The annual people costs will exceed the cost of the hardware, in Ford’s estimation.
For companies that already have several people doing desktop support, along with others who have experience building storage area networks and advanced networking like a Voice over IP system, Ford says they will have no problems with blades.
“What mountains have you already conquered?” he asks those who ask him for advice.
Shops with storage area networks, a staff with networking skills, 20 to 50 servers in a data center, and the need to acquire an i-based application have the perfect fit for a BladeCenter as Ford sees it. He’s seen that recipe work.
When it comes to installation advice, Ford says a lot of trouble can be avoided by updating as you go.
BladeCenter S has three modules: the Ethernet module, the SAS module, and the management module.
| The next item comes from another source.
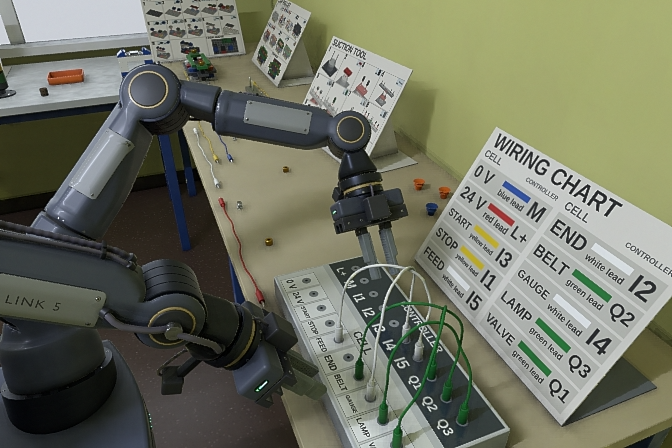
Downloading the updates in the correct order begins with updating the firmware for each module before loading the updated Virtual I/O Server (VIOS) from the CD. Ford says it’s not uncommon to have something other than the latest edition of VIOS, so make certain of that VIOS is current. Take this step before configuring the SAN and updating the SAN firmware. Then load the i partition.
“It used to be that you installed the base across the board and then updated each of the modules,” Ford says. “Today, you have to update VIOS or you will have problems loading the i software. Don’t assume that the CD you use to load any of this is up to date. Update firmware and software on everything.”
Ford predicts blades will become a factor in hosting environments. Ford provides technical support and remote system administration that doesn’t require him to be physically on the customer’s box for 99 percent of the work he does. And he foresees companies hosting applications, on an S chassis, for instance, with the capability to have six environments at a reasonable cost. Even single blades can be partitioned to create isolated environments for small organizations.
“There’s not a lot of this is happening yet,” he admits, “but I think we are on the knee of the curve.”
Ford’s “Why or Why Not i on a Blade” session is one of 30 sessions on the OCEAN Tech Conference agenda that features six subject tracks: Power Programming, New Technology, PHP, Infrastructure, Web Development, and Vendor Showcase. The speaker list includes subject matter experts such as: Jon Paris, Susan Gantner, Craig Pelkie, Dave Brown, Jeff Olen, and Mike Pavlak.
The registration fee for this one-day education and training event is $145 for members of OCEAN or any other IBM Power Systems User Group.